While modern idealistic connotations of a utopian dream have acquired, in recent times, an oily sheen of irony (as imminent climate collapse, a potential third world war, and possible global recession loom in a not so distant future), the unfolding context also prompts an urgency that may prove to be fertile soil for new ways of envisioning a future that allows for the collective survival of humanity. More and more, we witness a renewed vivification of civic awareness, political agency, alternate forms of knowledge that seek to counteract the colossal damages that an unchecked neoliberal world order has wrought.
Given this ugly situation that we find ourselves in, it is important – now more than ever – for those of us who work in the arts and cultural sectors to reconsider the potential for creative expression to facilitate much needed robust public discourse. What are the avenues for mass education, collective reflection, and sustained action that might correct the many complex (and perhaps seemingly minor factors) that have accumulated in record time into something so bleak?
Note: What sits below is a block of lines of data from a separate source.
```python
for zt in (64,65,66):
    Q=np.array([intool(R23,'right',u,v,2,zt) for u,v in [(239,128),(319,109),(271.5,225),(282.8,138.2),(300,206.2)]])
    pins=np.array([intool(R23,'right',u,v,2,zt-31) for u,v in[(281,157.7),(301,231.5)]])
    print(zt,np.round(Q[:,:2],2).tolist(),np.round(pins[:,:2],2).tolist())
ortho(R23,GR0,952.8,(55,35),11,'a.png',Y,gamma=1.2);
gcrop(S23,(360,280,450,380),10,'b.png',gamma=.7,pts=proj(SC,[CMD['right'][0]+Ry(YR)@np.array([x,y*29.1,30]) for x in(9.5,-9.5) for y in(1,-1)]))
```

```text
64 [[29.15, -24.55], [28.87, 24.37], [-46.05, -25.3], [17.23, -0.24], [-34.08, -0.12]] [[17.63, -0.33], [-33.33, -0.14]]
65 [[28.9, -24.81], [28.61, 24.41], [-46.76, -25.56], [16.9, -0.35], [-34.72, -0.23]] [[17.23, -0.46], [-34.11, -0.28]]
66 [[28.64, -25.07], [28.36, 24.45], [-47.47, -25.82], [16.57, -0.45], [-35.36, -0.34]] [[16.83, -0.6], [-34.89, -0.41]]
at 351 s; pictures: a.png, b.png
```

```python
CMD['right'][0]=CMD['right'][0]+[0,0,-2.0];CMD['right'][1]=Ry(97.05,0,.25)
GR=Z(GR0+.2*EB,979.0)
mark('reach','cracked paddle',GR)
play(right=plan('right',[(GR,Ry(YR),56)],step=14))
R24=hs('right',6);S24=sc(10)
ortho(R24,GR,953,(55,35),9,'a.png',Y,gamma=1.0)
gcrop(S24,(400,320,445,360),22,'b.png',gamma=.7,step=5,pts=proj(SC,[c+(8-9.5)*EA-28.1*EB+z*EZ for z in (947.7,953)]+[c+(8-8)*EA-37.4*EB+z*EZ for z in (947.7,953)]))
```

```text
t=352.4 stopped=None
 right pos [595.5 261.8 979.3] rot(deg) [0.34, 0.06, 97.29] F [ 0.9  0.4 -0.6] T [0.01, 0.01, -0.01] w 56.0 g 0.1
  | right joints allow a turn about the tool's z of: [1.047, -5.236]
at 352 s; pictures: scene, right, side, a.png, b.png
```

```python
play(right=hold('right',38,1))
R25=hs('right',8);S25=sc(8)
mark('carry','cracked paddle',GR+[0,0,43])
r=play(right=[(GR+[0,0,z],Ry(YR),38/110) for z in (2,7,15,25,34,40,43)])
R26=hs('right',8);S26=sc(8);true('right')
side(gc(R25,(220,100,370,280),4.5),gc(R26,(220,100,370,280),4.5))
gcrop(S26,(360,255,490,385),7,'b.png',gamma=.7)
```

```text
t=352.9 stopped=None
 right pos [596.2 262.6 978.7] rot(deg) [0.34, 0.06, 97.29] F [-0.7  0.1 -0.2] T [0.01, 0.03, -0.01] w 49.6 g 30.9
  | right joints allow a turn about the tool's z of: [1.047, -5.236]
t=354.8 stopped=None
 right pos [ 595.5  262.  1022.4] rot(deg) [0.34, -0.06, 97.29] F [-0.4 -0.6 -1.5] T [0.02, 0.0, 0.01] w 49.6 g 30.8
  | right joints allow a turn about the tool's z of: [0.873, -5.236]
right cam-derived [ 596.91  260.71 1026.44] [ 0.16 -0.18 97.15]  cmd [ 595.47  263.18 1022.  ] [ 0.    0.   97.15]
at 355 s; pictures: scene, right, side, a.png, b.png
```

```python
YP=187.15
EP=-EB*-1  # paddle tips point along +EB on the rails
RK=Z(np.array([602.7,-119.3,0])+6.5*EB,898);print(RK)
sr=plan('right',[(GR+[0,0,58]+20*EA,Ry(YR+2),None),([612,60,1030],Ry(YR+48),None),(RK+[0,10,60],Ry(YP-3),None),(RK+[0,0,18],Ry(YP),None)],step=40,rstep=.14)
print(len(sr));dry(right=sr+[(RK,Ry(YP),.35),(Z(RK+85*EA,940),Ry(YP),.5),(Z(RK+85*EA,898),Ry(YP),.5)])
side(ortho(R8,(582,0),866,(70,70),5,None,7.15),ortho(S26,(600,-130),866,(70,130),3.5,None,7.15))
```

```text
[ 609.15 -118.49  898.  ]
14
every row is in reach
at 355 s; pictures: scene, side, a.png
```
After removing our blindfolds, we sat in a circle to reflect on our experience of collectively building a utopian future world. Many salient points were raised about issues like consent, consensus, and collective decision-making. A poignant meditation that provoked more questions than answers. Even now, months after the workshop, I find myself pondering these questions long after: How do we negotiate dissent within a collective? How might we reconcile essential differences in our definitions and ideals? How do we create a collective process that considers those who cannot or will not speak up? How do we decide on the world we are creating?